Fwd: KWallet weaknesses (was: [PATCH] Make pinentry-qt read and store passphrases in KDE 3.2's wallet)
Dirk Mueller
mueller at kde.org
Fri Dec 5 16:15:36 GMT 2003
On Thursday 04 December 2003 23:21, Ingo Klöcker wrote:
> the following is a short comment from Werner Koch (author of GnuPG) on
> KWallet. A flaw in KWallet is much more serious than a flaw in any
> other KDE program. So we really have to make extra sure that there's no
> flaw in KWallet's crypto code that could cause the data it's supposed
> to protect to be compromised.
Great reasoning, but was it necessary to make it public before the affected
parties were able to investigate the claims and potentially provide a fix?
> * No intialization vector used in CBC mode -> FATAL problem.
As far as I know, KWallet *does* have an initialisation vector for each
folder.
> * Passphrase to key conversion is not one of the standards like
> pkcs#5 or the OpenPGK S2K method. Instead a simple brute force
> thing is tried by repeating the hashing the hash 2000 times. I
> also found no salt!
Thats indeed a problem. However, I doubt that anyone would actually go the way
of trying to brute force the wallet. Its *much* easier to just steal the
unencrypted data while the wallet is unlocked.
As far as I can see, this was not covered by Werner's analysis.
> * The protocol used is not decribed.
It is described in George's slides which he presented at N7y. We also refined
the storage protocol during this session a bit. I agree it might be better to
put that along the source code in CVS.
> * The plaintext files seems to be filled with random during
> initalization. I can't see a reason for this. This won't replace
> an IV.
I think thats a misinterpretation of the code.
> Kwallet as it stands now seems to be a major security problem.
Well, anything that maps n passwords for n > 1 to the safety of one master
password is by definition a security problem. There is nothing to discuss
about that, no matter how clever you design your wallet.
Maybe we should add a disclaimer like "Don't put the authorisation codes
required to launch nuclear weapons into a kwallet. " up when the kwallet is
used for the first time.
However, kwallet has a reason for existence: its extremely nice for
more-or-less throwaway web-accounts. there are dozens of places where you
have to enter one password or the other for some kind of authorisation, like
mailman interfaces, nonpublic webpages etc.
Evidence shows that the plethora of places you can only access with a password
increases drastically. Users cope with this in two ways: a) they use the same
throwaway password for all accounts. b) they deduct the password from the
login page itself. like repeating a word that is shown on the login page, or
some part of the domain/url, possibly slightly altered with a tiny algorithm.

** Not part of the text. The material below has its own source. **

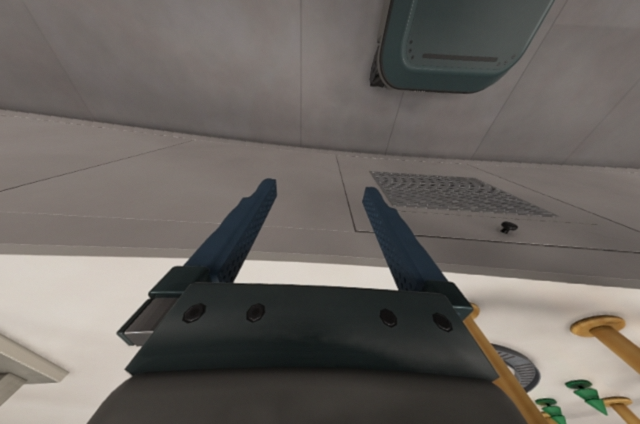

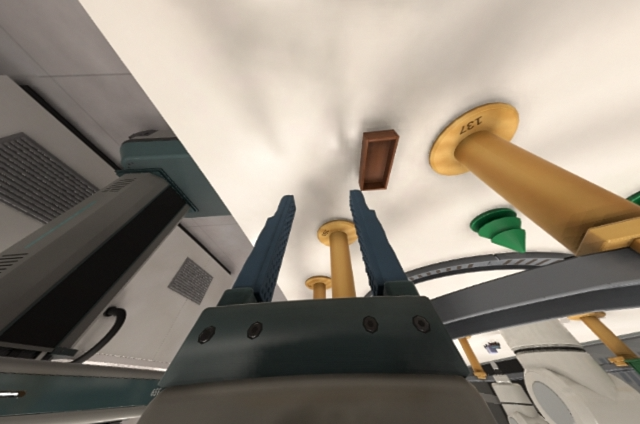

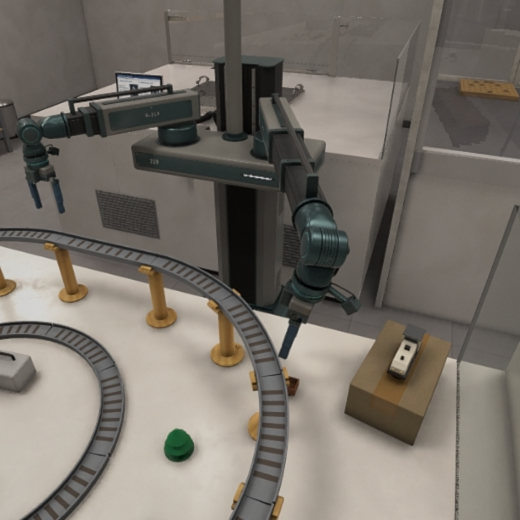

comparing with these two very common strategies, kwallet is like a 10 meter
thick stainless steel dugout.
That said, I think its a much bigger security problem that KMail stores POP3
and IMAP passwords essentially unencrypted in its configuration file rather
than using a kwallet for it.
I tried to talk George into providing different access levels, or passwords
for each kwallet folder (a folder for webaccounts, a folder for mail accounts
and a folder for private data like your credit card number or similiar), but
for some reason we decided against this. Can't actually remember anymore why.
> might be wise to tell George to read Peter Gutmann's recent papers on
> the deficiencies of various VPN protocols.
I fail to see how they affec the wallet. What do you gain by adding protection
against insertion or replay attacks? KWallet is not "talked over the wire".